Ce n'est pas un très grand placard, ni très effrayant, et pourtant, Chris angoisse au point de pâlir. Quand Maman vient l'embrasser le soir, elle se retient de ne pas geindre. Elle risquerait une fessée. Et puis, Maman ne la croit pas.

Elle l'a très bien compris la fois où son placard est resté ouvert toute la nuit. L'entrebâillement obscur semblait l'appeler. Chris a d'abord fermé les yeux, mais le sommeil ne venait pas. Elle a rouvert les paupières, et c'était comme un coup en plein cœur. D'une façon désagréable, la chaire de poule a recouvert son corps. Quelque chose n'allait pas.

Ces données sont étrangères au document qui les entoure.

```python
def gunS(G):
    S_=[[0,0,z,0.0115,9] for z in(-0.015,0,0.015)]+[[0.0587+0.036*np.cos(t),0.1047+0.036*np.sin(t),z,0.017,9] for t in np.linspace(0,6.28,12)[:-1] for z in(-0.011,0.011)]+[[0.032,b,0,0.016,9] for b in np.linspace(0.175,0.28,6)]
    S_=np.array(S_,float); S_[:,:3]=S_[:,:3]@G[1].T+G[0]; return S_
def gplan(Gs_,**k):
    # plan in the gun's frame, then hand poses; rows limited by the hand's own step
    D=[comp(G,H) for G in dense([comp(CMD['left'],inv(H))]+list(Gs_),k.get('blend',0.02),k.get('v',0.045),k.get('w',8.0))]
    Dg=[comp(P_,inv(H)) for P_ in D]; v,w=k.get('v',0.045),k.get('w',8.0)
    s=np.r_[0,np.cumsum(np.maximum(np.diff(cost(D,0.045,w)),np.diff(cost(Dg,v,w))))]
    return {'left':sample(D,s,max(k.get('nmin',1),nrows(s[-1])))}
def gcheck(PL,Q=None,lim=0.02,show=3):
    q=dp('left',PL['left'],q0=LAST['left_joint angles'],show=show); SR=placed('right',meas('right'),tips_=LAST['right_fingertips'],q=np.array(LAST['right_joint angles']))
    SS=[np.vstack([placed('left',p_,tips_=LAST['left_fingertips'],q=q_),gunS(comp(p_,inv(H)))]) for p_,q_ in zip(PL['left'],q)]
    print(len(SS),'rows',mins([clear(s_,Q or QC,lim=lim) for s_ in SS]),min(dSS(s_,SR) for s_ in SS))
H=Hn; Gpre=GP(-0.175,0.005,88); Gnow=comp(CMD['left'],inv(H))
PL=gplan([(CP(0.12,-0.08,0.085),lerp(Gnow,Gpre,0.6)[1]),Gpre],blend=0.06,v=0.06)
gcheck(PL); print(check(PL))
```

C'était un tout petit interstice, à peine de quoi passer un bras, et pourtant, ce soir, dans cette chambre, elle avait l'illusion d'une bouche ouverte sur l'enfer. Comme tous les enfants, Chris a plongé sous sa couette. D'abord, elle s'est sentie en sécurité, pareille à un oisillon dans son nid ou un lapereau pelotonné au fond du terrier. Mais malgré elle, sa cécité a entraîné un usage plus accru de l'ouïe. Chris a entendu.

Des murmures, très faibles, des rires étouffés, des chuchotis, des chuintements, des grincements, des coups, des pas... Une vraie cacophonie distante et redoutable. Chris ne pouvait s'endormir. Elle redoutait que le bruit se rapproche. Parfois, elle en avait presque la sensation. Les battements de son cœur masquaient les bruits du placard et elle trempait ses draps d'une sueur glacée.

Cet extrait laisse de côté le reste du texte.